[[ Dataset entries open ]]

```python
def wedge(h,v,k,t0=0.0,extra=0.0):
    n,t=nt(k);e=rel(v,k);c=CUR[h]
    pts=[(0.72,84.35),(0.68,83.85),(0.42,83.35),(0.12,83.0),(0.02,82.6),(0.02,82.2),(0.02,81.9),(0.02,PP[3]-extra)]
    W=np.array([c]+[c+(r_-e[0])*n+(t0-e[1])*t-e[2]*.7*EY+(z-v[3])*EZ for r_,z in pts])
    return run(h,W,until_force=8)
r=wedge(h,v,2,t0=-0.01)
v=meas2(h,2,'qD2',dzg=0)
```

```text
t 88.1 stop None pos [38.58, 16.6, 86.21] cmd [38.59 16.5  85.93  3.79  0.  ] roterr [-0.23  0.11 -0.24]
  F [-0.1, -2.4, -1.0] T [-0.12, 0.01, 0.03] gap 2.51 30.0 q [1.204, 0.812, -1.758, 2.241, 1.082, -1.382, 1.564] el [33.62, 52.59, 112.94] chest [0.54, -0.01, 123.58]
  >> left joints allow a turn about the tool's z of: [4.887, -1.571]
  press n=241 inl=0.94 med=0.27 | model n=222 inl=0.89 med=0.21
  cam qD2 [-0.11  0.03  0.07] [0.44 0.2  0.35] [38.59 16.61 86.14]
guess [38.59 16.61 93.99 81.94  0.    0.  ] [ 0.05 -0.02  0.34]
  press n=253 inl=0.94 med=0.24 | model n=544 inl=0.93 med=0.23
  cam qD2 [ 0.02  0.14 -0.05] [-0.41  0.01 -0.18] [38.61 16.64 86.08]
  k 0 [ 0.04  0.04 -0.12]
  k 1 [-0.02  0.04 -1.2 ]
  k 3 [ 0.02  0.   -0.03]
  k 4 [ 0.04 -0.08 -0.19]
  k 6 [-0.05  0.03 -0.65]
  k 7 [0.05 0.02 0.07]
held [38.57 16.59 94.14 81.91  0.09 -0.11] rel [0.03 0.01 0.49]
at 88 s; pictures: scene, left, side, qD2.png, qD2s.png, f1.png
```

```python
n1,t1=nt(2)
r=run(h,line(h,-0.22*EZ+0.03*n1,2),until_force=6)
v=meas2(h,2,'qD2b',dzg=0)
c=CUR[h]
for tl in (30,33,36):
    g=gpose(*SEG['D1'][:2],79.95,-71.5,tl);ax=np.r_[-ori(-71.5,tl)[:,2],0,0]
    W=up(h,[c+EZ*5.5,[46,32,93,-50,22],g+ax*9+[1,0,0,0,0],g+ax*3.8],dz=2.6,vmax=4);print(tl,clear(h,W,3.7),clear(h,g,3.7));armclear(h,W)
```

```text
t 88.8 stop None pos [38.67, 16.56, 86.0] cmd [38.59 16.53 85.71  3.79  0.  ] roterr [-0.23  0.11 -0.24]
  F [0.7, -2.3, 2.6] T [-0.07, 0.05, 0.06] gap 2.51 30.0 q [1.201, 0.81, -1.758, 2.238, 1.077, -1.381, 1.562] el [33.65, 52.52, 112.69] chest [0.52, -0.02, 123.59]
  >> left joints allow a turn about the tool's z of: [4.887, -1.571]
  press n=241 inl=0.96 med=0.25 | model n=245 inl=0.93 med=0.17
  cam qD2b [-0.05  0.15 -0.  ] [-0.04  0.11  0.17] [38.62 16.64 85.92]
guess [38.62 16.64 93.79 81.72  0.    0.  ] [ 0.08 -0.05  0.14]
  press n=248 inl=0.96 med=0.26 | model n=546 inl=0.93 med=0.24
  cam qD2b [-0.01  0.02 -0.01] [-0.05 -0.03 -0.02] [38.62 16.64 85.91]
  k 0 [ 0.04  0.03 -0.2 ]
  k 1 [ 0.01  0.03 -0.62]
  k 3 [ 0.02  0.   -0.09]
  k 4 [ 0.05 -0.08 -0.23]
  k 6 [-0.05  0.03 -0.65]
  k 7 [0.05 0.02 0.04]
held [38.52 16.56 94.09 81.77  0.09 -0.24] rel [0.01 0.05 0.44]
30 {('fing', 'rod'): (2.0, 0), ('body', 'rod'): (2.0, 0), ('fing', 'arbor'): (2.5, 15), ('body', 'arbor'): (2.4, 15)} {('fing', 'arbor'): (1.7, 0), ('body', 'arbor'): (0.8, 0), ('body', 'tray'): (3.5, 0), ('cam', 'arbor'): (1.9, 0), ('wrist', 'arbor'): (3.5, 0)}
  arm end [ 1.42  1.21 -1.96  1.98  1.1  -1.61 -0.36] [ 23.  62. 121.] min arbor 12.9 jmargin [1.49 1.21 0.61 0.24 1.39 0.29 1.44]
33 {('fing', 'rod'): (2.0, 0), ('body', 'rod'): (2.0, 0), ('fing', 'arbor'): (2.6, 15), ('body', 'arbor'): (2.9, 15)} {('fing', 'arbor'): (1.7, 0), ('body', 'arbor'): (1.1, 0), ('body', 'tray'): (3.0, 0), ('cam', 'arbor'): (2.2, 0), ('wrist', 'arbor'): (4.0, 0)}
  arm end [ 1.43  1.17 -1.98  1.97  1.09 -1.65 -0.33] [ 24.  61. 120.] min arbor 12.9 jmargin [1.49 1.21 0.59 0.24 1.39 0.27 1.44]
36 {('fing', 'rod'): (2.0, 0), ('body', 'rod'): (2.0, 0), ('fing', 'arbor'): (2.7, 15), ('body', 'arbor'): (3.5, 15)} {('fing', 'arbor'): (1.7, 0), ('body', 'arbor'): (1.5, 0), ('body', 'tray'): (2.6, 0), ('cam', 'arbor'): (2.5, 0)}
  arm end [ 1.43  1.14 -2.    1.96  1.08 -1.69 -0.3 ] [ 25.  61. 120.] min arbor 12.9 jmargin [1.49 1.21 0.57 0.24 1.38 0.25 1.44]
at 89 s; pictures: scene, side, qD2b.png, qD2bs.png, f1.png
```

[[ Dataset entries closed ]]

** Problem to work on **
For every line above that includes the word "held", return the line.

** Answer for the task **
held [38.57 16.59 94.14 81.91  0.09 -0.11] rel [0.03 0.01 0.49]
held [38.52 16.56 94.09 81.77  0.09 -0.24] rel [0.01 0.05 0.44]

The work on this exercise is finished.